AMETHYST Sonora, Mexico
次に紫の石あるいはそれの変質した種類にいまひとつの部門を当てる。
この章の前には延々宝石の話をしていたプリニウスさん。
ここからアメジストのお話ですよとの区切りの文章です。
ここで第一の地位を占めるのインドの紫水晶である。
最も紫水晶はアラビアのシリアに接したペトラとして知られている地方、そしてまた小アルメニア、エジプト、ガラティアにも産する。
一方もっとも不完全で価値のない種類が、タソスとキプロスに産する。
インド産のアメジスト、今でもたくさんありますね。
そしてこの”ペトラ”とはヨルダンの世界遺産、ペトラの付近かな?
”小アルメニア”とはトルコの東側、当時はどのエリアまでがそうだったか詳しくわかりませんが、カスピ海までのエリアのことをさすようです。
(解らなかったのでかなり調べたのですが、この結論になりました。)
”ガラティア”は今のトルコのど真ん中辺り。
”タソス”はギリシャのタソス島。
”キプロス”はシリアの西、キプロス島です。
アメトュストス<紫水晶>という名はこの石の輝かしい色がブドウ酒の色のつい近くまで近づきながら、それを吸収するすぐ手前で止まり、濃い色に終わったのだ、という空想的な事実によって説明されてきた。
さらに他の人々は、その特有の紫色にはあまり明るくない赤の要素が含まれており、それが薄れて葡萄酒色に移行するのだと説明している。

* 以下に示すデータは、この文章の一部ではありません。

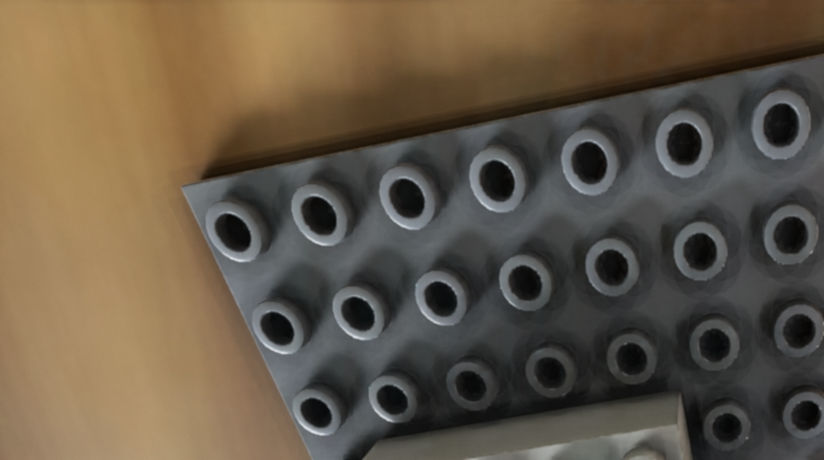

それはどうでも、全ての紫水晶は透明で美しいスミレ色をしていて、いずれも彫刻しやすい。
”空想的な事実” 素敵な時代を感じさせますね。
アメジストのギリシャ神話をここでお話します。
バッカスは、今から最初に会った人に、自分の家来であるバッケー達を仕向けようと考えていました。
バッケーとは、見た目はヒョウで酔っ払っている猛獣ですが、唯一、葡萄酒を作る才能がありました。
そこへ歩いてきたのは、月の女神ディアナのいる神殿につかえる、妖精のアメシスト。
バッカスがバッケー達をけしかけ、襲われる直前にアメシストは小さい石となってしまいました。
見ると透明で綺麗な石、水晶になっていました。
あまりの石の美しさと自分の犯した罪に深く悔い、”未来永劫、私の葡萄の実りはアメシストへの懺悔になろう”と叫びながら葡萄酒を石に注ぐと、紫色の水晶=アメシストになったということです。
その後、バッケー達も改心し、葡萄酒作りに精を出し、バッカスが行くところ酒と豊穣があり人々を喜ばせたということです。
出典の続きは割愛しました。